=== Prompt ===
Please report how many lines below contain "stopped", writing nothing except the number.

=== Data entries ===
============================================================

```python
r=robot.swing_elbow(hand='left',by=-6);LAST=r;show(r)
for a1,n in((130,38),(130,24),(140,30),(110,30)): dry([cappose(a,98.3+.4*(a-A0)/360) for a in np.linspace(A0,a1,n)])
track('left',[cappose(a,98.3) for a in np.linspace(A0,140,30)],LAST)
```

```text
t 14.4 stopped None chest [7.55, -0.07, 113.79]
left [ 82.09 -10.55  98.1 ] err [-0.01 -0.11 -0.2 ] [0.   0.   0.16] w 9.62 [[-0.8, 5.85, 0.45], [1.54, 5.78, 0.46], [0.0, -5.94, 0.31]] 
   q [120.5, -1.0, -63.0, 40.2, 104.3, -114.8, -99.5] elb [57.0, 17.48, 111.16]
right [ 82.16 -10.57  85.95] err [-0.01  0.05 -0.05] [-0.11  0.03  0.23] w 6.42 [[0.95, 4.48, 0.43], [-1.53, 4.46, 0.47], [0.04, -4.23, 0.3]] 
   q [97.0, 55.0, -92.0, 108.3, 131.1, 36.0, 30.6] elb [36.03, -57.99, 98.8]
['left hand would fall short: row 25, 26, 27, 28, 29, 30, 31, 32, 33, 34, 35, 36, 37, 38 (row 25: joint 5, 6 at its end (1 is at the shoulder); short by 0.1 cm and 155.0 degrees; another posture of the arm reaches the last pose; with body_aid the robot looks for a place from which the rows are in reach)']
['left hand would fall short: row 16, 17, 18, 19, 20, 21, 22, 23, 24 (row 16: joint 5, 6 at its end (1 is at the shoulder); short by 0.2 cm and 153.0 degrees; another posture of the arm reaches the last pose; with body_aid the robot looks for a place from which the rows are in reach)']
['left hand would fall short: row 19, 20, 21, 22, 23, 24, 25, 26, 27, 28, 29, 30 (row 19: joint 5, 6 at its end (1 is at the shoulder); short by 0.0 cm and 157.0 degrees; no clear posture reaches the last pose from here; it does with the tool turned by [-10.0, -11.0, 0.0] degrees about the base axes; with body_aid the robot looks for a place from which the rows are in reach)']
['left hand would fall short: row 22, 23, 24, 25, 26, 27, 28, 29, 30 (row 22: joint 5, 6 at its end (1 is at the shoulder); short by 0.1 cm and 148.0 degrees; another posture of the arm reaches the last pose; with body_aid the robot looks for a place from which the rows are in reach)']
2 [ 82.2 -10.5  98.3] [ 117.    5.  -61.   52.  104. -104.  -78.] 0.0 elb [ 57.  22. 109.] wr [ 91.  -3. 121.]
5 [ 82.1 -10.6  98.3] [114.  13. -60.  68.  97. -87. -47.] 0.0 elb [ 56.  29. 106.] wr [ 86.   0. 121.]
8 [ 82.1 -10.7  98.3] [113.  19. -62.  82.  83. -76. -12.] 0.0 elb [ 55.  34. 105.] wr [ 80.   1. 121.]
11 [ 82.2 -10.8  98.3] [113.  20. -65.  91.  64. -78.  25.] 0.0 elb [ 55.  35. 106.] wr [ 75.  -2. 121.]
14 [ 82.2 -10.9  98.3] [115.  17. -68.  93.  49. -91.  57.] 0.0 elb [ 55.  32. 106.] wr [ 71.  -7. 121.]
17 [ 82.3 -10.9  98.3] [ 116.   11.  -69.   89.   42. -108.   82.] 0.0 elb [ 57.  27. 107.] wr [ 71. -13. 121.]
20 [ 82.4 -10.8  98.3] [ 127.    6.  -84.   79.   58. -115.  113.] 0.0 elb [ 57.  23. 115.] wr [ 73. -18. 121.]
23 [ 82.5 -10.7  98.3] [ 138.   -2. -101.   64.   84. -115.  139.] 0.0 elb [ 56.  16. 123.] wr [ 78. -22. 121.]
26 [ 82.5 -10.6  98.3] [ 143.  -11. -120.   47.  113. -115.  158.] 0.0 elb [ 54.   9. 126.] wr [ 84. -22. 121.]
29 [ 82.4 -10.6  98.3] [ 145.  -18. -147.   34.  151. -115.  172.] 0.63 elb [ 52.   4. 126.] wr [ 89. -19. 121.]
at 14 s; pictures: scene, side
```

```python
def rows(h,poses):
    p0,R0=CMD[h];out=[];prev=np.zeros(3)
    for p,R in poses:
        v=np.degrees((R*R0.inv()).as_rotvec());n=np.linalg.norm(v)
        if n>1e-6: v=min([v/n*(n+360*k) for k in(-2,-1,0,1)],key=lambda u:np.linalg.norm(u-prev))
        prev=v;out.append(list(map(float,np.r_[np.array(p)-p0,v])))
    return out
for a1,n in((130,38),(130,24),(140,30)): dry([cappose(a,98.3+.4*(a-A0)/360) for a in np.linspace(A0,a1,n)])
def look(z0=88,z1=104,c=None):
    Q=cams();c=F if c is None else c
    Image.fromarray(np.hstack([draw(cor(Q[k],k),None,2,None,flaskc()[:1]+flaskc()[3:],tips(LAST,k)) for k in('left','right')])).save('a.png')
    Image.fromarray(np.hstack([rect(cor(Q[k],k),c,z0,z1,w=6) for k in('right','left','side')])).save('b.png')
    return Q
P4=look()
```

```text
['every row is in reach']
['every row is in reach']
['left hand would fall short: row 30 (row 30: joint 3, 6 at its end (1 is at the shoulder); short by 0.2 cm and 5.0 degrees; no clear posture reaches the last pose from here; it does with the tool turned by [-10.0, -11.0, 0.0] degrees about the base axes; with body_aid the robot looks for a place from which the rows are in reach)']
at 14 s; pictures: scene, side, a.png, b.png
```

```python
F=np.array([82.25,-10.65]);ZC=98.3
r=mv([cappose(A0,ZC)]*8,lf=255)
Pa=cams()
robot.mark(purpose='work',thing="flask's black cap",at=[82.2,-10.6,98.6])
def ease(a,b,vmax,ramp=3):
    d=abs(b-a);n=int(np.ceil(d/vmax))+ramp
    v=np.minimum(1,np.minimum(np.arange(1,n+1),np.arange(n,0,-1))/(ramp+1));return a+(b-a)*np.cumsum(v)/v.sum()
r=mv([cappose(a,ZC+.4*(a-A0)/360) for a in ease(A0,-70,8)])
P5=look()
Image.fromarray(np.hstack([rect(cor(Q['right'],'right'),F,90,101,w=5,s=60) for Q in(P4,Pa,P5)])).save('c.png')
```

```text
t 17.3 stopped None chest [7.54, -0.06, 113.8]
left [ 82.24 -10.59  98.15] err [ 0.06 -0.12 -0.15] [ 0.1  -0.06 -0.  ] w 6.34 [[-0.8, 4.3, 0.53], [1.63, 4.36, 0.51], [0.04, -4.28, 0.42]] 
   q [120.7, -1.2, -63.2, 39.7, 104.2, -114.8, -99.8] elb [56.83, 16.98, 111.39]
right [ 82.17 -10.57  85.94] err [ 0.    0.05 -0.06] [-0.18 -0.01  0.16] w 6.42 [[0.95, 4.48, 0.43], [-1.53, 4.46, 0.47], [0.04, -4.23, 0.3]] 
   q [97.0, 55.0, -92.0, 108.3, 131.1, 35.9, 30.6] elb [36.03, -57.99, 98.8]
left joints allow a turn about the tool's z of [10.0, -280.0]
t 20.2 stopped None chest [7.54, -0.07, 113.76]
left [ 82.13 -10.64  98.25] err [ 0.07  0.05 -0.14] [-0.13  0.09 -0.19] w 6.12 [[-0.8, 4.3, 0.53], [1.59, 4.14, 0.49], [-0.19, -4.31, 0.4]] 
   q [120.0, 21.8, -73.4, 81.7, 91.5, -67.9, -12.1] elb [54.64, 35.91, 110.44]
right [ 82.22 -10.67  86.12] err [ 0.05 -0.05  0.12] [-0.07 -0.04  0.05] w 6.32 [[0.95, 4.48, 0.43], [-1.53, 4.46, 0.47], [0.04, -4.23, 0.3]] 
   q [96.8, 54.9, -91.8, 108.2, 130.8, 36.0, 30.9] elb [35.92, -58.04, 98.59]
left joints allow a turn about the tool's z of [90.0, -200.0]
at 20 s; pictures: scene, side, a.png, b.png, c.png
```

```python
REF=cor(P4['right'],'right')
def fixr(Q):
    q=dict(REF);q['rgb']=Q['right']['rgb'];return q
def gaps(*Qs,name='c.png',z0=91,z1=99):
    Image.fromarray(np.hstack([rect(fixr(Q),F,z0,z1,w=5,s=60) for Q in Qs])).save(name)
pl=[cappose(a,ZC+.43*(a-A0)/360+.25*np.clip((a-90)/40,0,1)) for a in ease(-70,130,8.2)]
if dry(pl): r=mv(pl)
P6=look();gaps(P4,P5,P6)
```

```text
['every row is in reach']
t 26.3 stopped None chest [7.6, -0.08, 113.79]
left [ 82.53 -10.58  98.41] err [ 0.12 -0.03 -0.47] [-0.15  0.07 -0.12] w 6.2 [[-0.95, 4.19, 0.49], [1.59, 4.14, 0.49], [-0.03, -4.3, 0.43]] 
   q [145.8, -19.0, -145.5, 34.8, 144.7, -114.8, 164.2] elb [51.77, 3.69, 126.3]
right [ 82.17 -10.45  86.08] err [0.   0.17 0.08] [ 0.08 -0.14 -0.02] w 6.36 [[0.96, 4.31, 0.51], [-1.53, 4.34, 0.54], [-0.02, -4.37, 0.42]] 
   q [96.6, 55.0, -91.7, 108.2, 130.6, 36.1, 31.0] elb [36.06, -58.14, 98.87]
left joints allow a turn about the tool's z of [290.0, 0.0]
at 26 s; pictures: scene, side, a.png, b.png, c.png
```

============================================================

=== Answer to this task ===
4